Сжал зубы Зосим, понимает, об чём Анна речь ведёт.
— Погодь, — глаза прячет, раздумывая, сказать чего. — Правда ли что мальчишка тебе про Лушку поведал?
— Правда, — отвечает вдовица.
Молчит Зосим, жуёт губы. Пока коню седло надевал, рассказал Петька про Ваньку, которого Анна встретила. Выходит, напраслину на вдовку навёл. Подумал плохо, аж самому тошно.
— Прощенья просить стану, — не смотрит на неё, бегают глаза, вздымается грудь.
— Бог простит, и я прощаю, — не ждёт от него слов дальних Анна. — Выходит, что снова соседями станем?
«Ежели Ульяна выживет», — не договаривает.
— Так что у тебя за старуха знакомая? — всё ж поворачивает голову к Анне.
— Не знаю, сама не ходила, токмо слыхала, как бабы рассказывали.
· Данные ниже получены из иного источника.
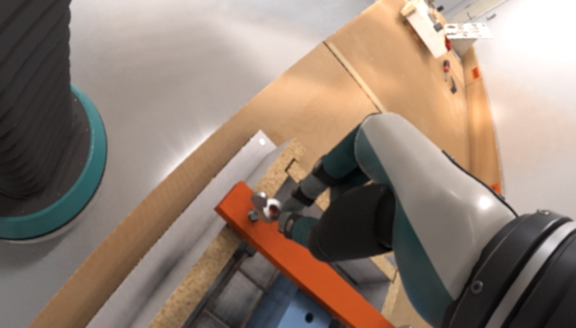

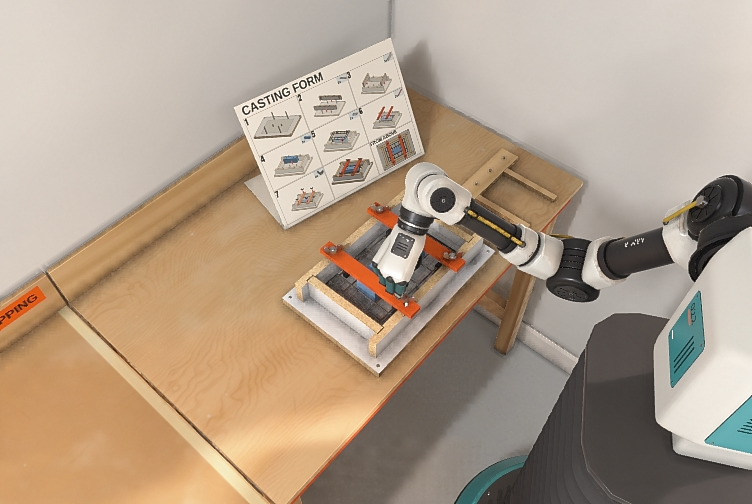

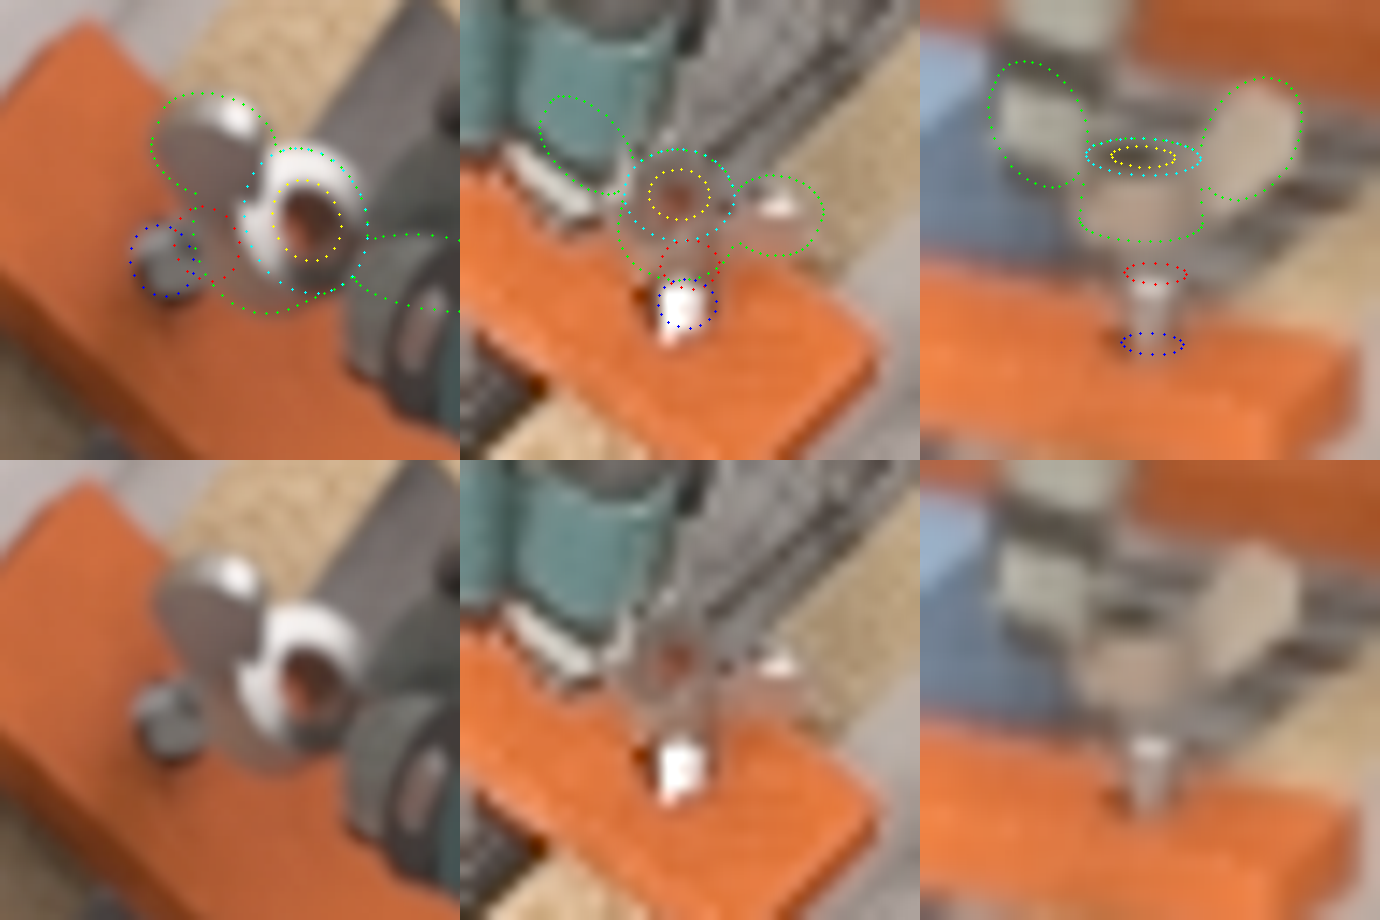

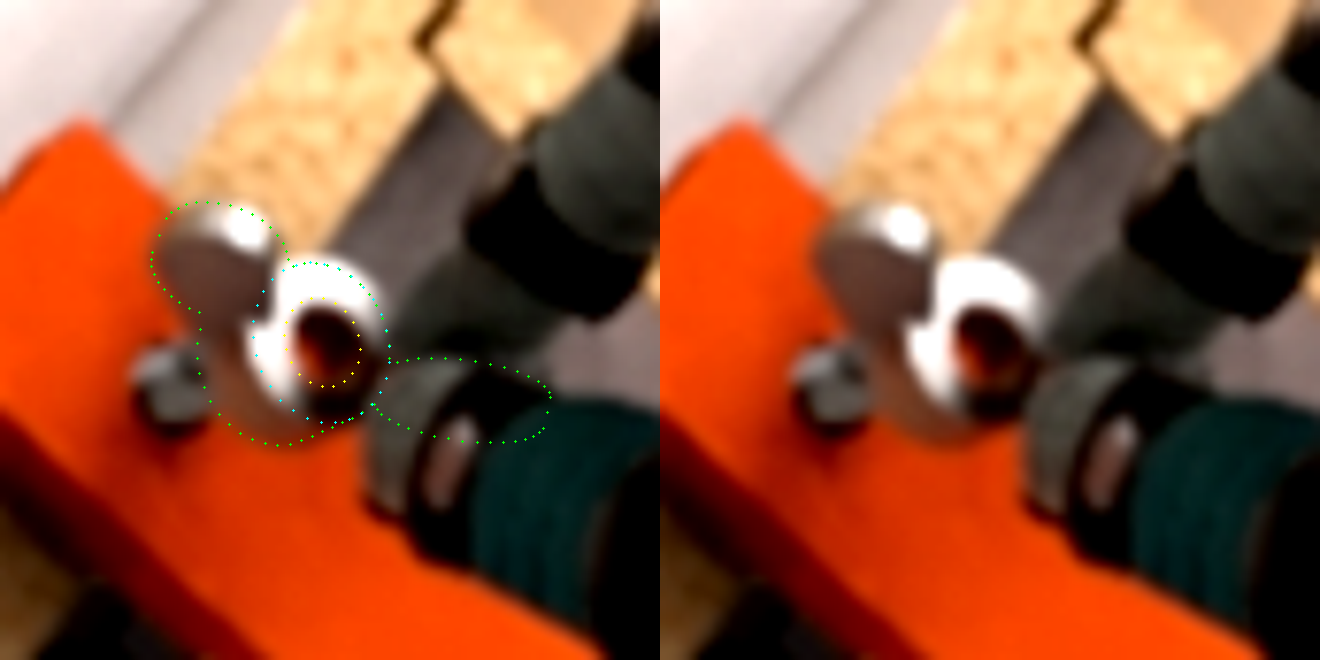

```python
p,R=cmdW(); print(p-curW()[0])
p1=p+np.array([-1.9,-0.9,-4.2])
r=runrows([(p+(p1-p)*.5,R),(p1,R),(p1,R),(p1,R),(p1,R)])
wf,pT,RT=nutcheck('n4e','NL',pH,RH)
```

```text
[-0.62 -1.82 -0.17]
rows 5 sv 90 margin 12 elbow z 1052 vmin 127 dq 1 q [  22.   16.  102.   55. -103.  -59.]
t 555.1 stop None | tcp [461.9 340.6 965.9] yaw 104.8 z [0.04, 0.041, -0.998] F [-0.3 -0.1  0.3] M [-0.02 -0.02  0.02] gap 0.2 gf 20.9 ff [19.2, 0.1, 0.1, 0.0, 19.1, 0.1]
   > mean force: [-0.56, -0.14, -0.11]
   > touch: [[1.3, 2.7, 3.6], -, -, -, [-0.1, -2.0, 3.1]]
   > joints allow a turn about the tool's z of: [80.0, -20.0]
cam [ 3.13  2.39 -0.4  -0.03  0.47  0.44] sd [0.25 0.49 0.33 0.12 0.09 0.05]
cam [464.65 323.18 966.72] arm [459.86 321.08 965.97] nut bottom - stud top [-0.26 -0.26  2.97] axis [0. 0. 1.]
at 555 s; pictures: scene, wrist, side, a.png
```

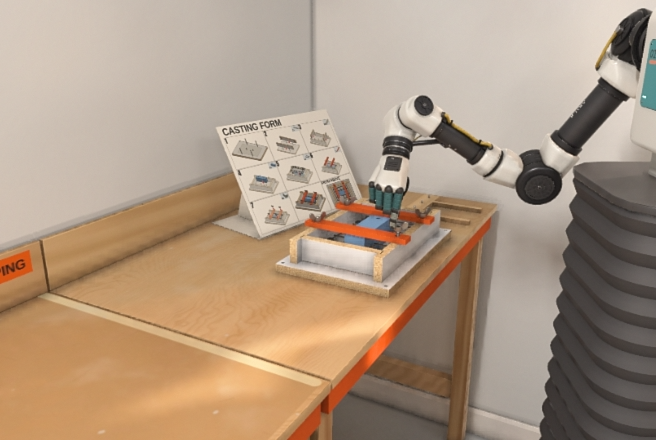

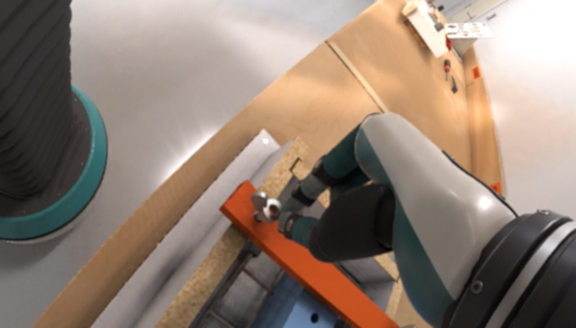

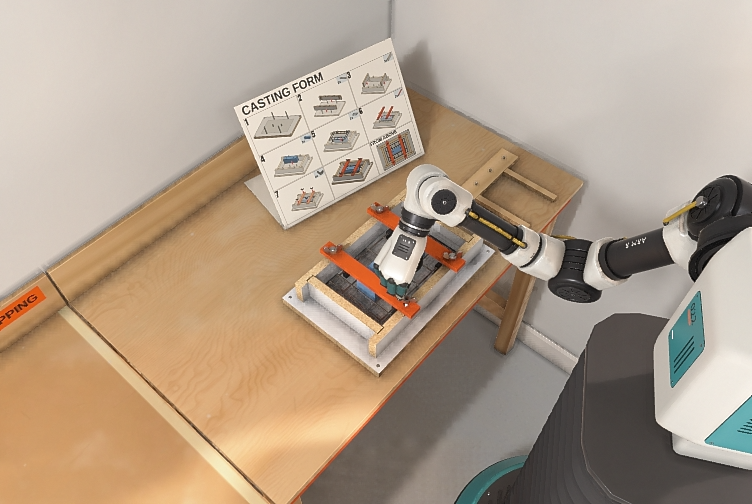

Кто ребёночка понести не мог, кто, наоборот, хотел, чтобы покинул тело, все к ней ходили. Заговаривает болезни, токмо мне врут — я тебе вру.
— И где ж она жив ёт? — вопрошает Зосим.
— Аккурат около Васильева болота, — отзывается. — Я дороги не ведаю, но ради Ульяны искать пойду, ежели скажешь.
— Коли Богу угобно, — смотрит на жену Зосим, — первая вернёшься со старухой своей, а ежели Петька с лекарем, так тому и быть.